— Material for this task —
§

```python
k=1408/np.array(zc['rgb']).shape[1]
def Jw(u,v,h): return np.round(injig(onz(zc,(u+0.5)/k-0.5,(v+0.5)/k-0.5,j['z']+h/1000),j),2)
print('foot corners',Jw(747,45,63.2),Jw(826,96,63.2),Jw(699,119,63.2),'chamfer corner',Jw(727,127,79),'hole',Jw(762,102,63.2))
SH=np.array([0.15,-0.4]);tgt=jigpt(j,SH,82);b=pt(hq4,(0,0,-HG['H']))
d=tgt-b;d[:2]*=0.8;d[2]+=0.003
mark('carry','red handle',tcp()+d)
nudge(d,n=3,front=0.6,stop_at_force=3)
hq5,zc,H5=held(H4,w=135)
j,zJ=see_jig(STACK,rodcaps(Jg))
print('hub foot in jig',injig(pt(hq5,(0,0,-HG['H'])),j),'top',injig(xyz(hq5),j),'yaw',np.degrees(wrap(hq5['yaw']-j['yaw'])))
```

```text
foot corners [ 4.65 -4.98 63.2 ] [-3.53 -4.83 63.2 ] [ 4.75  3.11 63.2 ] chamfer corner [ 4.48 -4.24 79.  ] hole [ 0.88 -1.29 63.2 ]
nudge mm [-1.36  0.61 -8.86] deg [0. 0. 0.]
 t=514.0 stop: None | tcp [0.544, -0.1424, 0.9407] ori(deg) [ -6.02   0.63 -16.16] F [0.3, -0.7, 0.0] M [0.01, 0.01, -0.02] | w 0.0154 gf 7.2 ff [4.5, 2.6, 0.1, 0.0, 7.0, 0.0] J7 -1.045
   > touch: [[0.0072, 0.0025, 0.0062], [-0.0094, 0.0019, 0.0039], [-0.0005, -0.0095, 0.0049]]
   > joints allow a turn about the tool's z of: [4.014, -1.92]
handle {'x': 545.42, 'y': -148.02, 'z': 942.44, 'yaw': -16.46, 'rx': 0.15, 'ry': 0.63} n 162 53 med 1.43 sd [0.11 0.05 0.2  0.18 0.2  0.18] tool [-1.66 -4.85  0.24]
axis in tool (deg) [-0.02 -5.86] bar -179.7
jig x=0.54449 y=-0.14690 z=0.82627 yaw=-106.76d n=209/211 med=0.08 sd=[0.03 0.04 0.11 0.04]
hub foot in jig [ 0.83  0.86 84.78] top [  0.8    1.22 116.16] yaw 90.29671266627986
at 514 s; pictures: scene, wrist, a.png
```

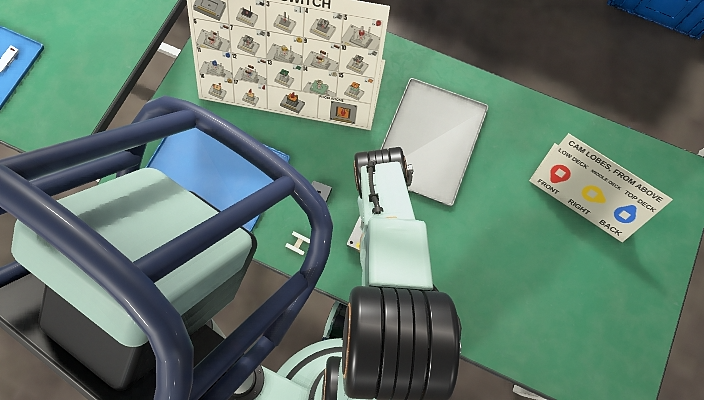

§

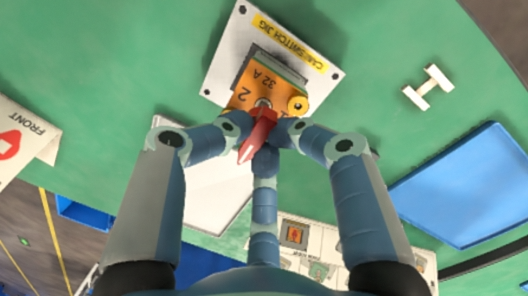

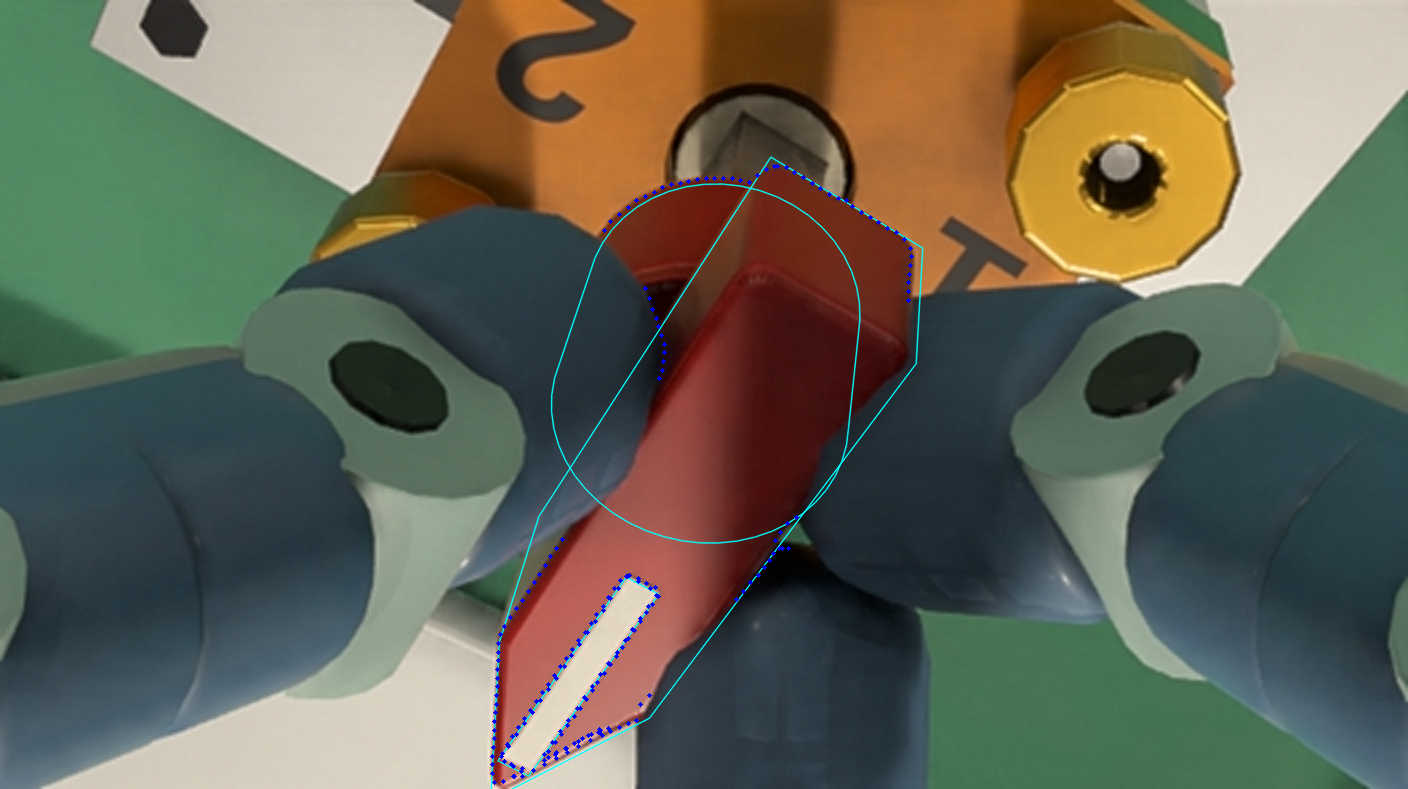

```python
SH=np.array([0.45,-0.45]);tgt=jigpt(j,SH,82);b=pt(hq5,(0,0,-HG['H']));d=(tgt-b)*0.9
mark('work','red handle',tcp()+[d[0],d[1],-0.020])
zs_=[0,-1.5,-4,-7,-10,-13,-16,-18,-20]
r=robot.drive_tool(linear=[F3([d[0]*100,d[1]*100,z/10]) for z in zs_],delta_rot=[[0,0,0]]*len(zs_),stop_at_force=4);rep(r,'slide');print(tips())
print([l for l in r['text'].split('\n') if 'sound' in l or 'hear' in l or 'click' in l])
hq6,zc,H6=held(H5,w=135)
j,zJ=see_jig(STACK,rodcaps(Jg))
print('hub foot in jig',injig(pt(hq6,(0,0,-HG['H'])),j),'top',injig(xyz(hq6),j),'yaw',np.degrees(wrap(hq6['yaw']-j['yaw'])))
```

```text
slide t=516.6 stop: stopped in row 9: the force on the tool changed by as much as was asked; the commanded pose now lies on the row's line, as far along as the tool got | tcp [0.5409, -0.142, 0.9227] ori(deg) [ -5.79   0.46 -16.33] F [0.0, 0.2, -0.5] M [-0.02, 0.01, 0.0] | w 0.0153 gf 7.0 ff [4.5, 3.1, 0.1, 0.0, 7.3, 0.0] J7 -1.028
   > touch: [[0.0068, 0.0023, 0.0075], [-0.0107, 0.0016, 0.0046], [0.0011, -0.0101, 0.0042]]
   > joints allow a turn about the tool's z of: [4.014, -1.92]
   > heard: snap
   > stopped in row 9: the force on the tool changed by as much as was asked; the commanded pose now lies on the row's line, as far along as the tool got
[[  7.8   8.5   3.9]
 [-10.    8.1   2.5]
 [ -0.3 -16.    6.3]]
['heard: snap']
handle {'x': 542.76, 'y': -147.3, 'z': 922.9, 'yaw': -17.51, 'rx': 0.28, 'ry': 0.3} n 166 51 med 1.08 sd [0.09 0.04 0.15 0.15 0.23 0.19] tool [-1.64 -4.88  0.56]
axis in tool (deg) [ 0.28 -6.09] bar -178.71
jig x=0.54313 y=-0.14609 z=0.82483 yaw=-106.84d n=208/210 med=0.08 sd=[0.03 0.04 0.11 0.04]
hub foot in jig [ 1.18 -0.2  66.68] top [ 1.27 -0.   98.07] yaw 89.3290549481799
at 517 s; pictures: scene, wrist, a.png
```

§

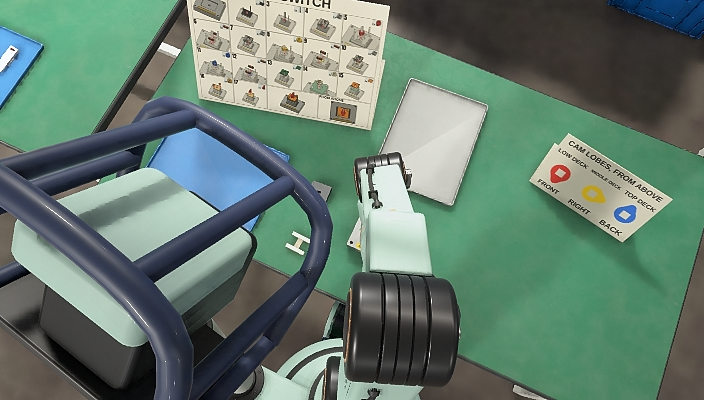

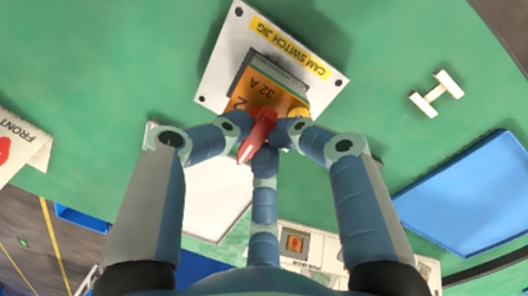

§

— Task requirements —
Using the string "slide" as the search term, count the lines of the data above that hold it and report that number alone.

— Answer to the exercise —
2